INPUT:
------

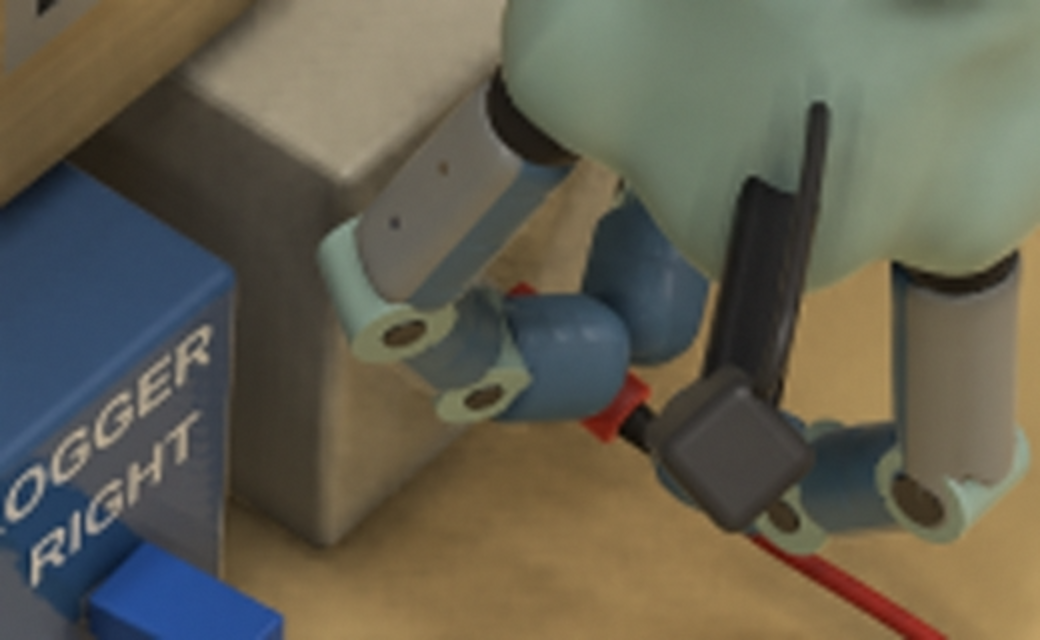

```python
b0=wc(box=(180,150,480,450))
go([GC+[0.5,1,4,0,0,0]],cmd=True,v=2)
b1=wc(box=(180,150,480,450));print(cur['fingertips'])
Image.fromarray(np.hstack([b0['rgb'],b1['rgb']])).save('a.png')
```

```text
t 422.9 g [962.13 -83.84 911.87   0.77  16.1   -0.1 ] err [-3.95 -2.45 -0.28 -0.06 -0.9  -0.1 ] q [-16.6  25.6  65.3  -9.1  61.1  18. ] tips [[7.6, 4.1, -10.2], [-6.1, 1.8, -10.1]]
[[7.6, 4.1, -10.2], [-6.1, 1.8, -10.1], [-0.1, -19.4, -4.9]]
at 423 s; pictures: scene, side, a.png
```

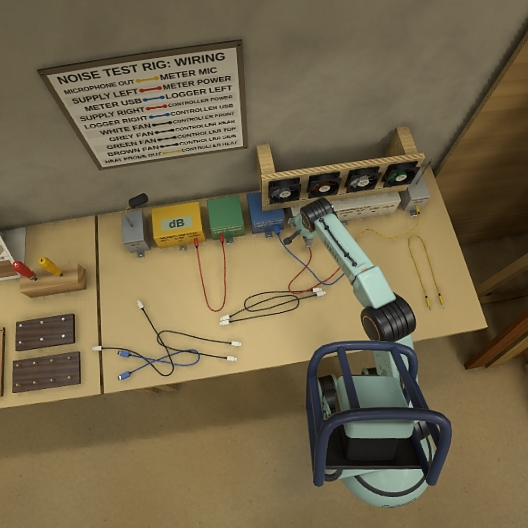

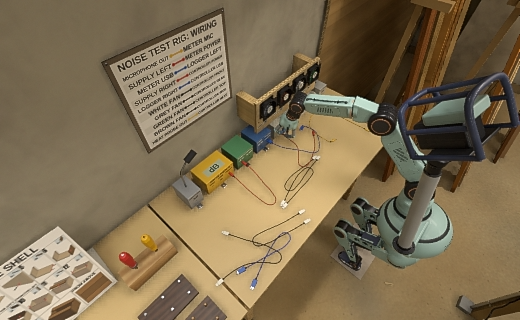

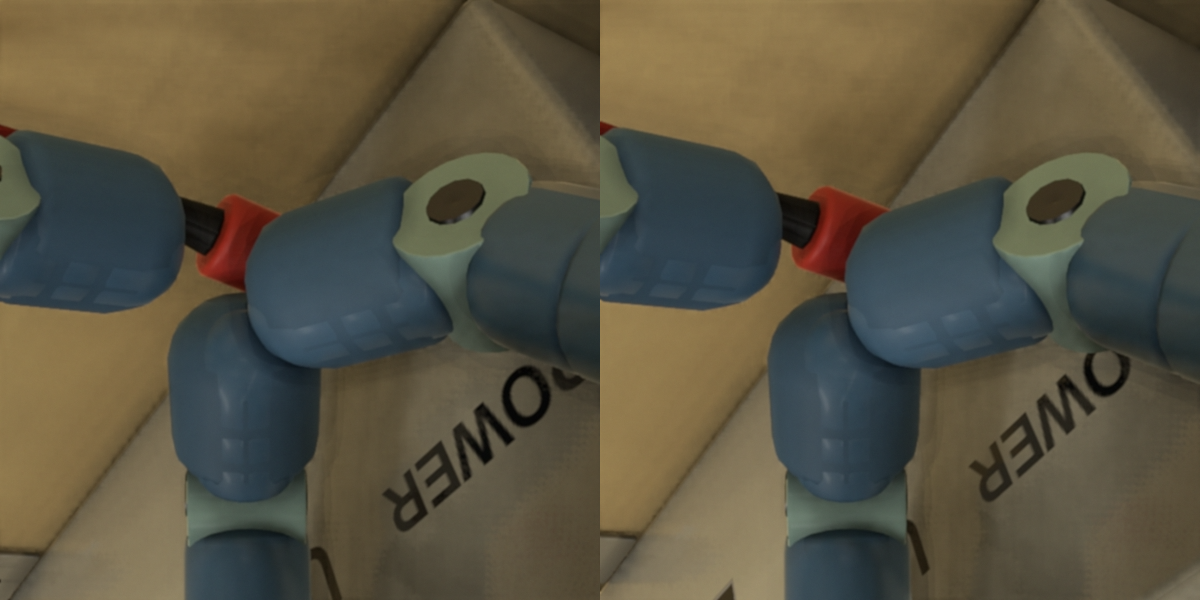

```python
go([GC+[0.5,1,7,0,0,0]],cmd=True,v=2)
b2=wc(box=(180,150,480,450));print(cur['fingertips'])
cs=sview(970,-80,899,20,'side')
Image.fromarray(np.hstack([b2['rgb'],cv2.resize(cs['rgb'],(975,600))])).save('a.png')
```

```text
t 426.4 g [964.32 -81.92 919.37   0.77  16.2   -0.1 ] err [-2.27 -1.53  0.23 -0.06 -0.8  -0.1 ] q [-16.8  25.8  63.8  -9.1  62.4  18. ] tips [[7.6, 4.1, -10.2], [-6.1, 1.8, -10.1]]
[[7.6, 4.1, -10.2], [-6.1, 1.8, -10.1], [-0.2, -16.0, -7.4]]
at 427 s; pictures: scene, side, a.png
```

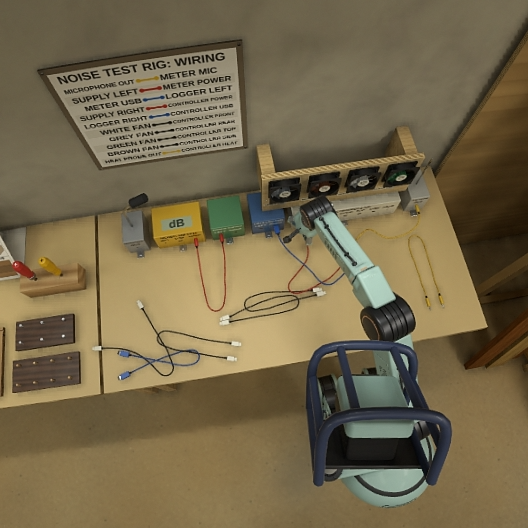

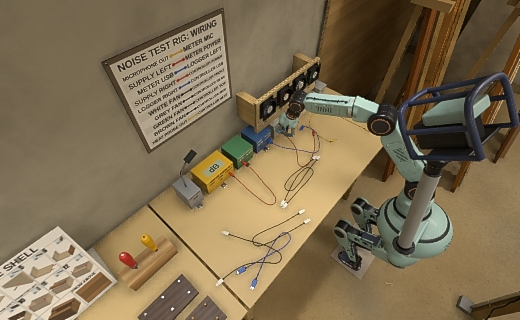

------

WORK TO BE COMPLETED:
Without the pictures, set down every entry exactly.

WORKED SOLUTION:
```python
b0=wc(box=(180,150,480,450))
go([GC+[0.5,1,4,0,0,0]],cmd=True,v=2)
b1=wc(box=(180,150,480,450));print(cur['fingertips'])
Image.fromarray(np.hstack([b0['rgb'],b1['rgb']])).save('a.png')
```

```text
t 422.9 g [962.13 -83.84 911.87   0.77  16.1   -0.1 ] err [-3.95 -2.45 -0.28 -0.06 -0.9  -0.1 ] q [-16.6  25.6  65.3  -9.1  61.1  18. ] tips [[7.6, 4.1, -10.2], [-6.1, 1.8, -10.1]]
[[7.6, 4.1, -10.2], [-6.1, 1.8, -10.1], [-0.1, -19.4, -4.9]]
at 423 s; pictures: scene, side, a.png
```




```python
go([GC+[0.5,1,7,0,0,0]],cmd=True,v=2)
b2=wc(box=(180,150,480,450));print(cur['fingertips'])
cs=sview(970,-80,899,20,'side')
Image.fromarray(np.hstack([b2['rgb'],cv2.resize(cs['rgb'],(975,600))])).save('a.png')
```

```text
t 426.4 g [964.32 -81.92 919.37   0.77  16.2   -0.1 ] err [-2.27 -1.53  0.23 -0.06 -0.8  -0.1 ] q [-16.8  25.8  63.8  -9.1  62.4  18. ] tips [[7.6, 4.1, -10.2], [-6.1, 1.8, -10.1]]
[[7.6, 4.1, -10.2], [-6.1, 1.8, -10.1], [-0.2, -16.0, -7.4]]
at 427 s; pictures: scene, side, a.png
```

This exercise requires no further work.